Como qualquer actividade que utiliza produtos de origem humana, estas técnicas implicam um risco de complicações específicas ligadas, em particular, à transmissão de doenças infecciosas. Comportam uma dimensão ética particular ligada à origem dos enxertos e, designadamente, ao respeito do consentimento dos dadores, do anonimato e do carácter gratuito da dádiva.

1.4.4. Relativamente à segurança, impõem-se as seguintes observações:

- Não pode ser descurada a incidência de casos detectados. Mesmo que o risco seja mínimo em relação a outras patologias, é comparável ao risco que conduziu à recolha ou retirada do mercado de produtos derivados do sangue.

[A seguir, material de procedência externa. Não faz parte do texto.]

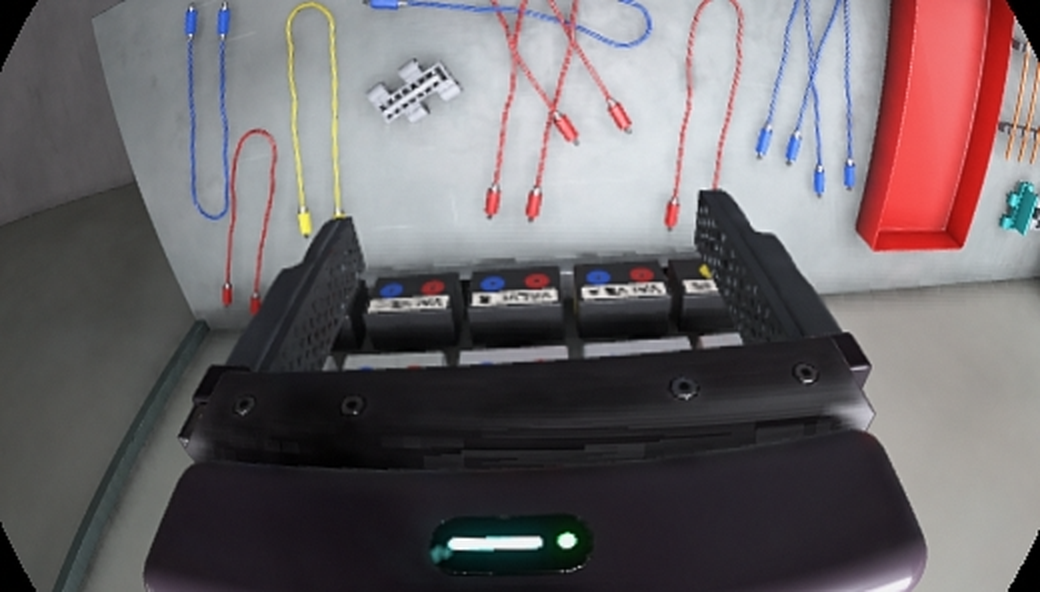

- O desenvolvimento de novas biotecnologias acelera as trocas, mas aumenta os riscos em cadeia. Surgem obstáculos cada vez mais difíceis de ultrapassar por força das regulamentações dos Estados-Membros.

- As solicitações das populações sensibilizadas pelo caso do sangue contaminado e da doença de Creutsfeld-Jacob são maiores, designadamente, por causa da mediatização cada vez maior dos assuntos relacionados com a saúde.

2. Arquitectura da regulamentação

2.1. Na introdução da exposição de motivos, o Comité Económico e Social Europeu (CESE) aprova que a Comissão proponha uma regulamentação forte mas flexível, que permita uma regulamentação comunitária específica para todos os sectores e que garanta, sobretudo, um nível elevado de protecção da saúde em matéria de qualidade e segurança, em conformidade com o disposto no artigo 152.o do Tratado, tanto mais que estão em jogo questões éticas muito vastas.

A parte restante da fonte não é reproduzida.